– Да, кстати, я еще возьму маленький «браунинг», так называемый дамский.
– К чему он вам? Сомневаюсь, что от этой модели будет толк на фронте, – искренне удивился Василий Григорьевич.
– Ну, это как бы оружие последнего шанса. Мне бы к нему еще подвеску, так чтобы можно было носить в рукаве.
– А-а, кажется, понимаю. Знаком с таким ношением и даже знаю, кто подобное может изготовить. Но… На фронте.
– Война войне рознь, Василий Григорьевич.
– Хм. Ну что же, пожалуй, вы правы, – вдруг вспомнив о довольно странном заказе для фронтовика, который он сам же и выполнил, согласился лавочник.
Оговорили цену, и Шестаков заверил, что через несколько дней прибудет с деньгами и людьми, чтобы забрать все это богатство.

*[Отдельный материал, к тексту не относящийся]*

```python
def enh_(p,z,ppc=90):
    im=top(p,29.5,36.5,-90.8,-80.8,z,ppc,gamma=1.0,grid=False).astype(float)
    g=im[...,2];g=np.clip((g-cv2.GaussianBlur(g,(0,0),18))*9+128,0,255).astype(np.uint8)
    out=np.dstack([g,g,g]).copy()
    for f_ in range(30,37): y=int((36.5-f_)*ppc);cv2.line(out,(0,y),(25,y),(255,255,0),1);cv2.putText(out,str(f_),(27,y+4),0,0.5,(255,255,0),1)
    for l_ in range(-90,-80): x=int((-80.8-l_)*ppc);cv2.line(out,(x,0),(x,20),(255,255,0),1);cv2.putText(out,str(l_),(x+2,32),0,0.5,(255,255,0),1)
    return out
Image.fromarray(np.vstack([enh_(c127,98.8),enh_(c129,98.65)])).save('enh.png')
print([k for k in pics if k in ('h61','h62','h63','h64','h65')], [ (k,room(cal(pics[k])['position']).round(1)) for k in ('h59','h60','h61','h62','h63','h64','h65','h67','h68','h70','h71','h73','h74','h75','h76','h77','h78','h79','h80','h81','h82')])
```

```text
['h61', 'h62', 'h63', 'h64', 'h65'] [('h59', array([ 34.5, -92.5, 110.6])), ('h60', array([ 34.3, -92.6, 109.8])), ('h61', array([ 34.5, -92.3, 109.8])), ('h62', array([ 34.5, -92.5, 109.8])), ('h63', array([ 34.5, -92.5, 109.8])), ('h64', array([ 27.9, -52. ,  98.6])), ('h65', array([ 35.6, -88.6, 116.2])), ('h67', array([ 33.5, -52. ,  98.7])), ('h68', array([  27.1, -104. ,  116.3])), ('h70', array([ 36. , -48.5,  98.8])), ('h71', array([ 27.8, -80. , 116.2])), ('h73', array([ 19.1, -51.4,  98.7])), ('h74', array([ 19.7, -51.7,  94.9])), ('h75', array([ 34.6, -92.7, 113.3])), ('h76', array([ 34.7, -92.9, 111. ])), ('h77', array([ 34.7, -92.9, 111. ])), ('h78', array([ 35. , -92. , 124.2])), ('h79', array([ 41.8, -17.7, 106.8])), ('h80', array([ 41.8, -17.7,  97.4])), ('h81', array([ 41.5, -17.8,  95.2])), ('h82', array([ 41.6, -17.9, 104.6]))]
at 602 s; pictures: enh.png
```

Ну вот, пожалуй, и все, пора уходить. Признаться, он переживал, что что-то может не получиться. Нет, с переделкой лож и установкой прицелов никаких трудностей не должно было возникнуть. Разве только цена будет выше, но это ожидаемо, и уж тем более, когда прицелы самые настоящие цейсовские.
Вот такой парадокс. Вроде бы и война, и в то же время вот она, немецкая работа. Конечно, это скорее всего довоенные запасы. Сомнительно, чтобы германцы позволили военной продукции уходить налево. Да и не нужно это производителям. Тут только успевай выполнять госзаказы. Так что зарабатывать себе геморрой никто не станет.
Выйдя из лавки, сразу подозвал извозчика, благо центр и их тут предостаточно. Идти ему недалеко, но, с другой стороны, на пролетке будет быстрее, а время терять не хотелось. В летнем саду его ожидала Ирина с детьми. Шейранов искренне любил свою жену, но Ирина… Словом, это совершенно другое. А еще ее сынишка и дочь, Сережа и Аня. После всей грязи и смертей эти два чистых и безгрешных человечка оказались настоящей отдушиной. В их присутствии Шейранов буквально отдыхал и оттаивал душой.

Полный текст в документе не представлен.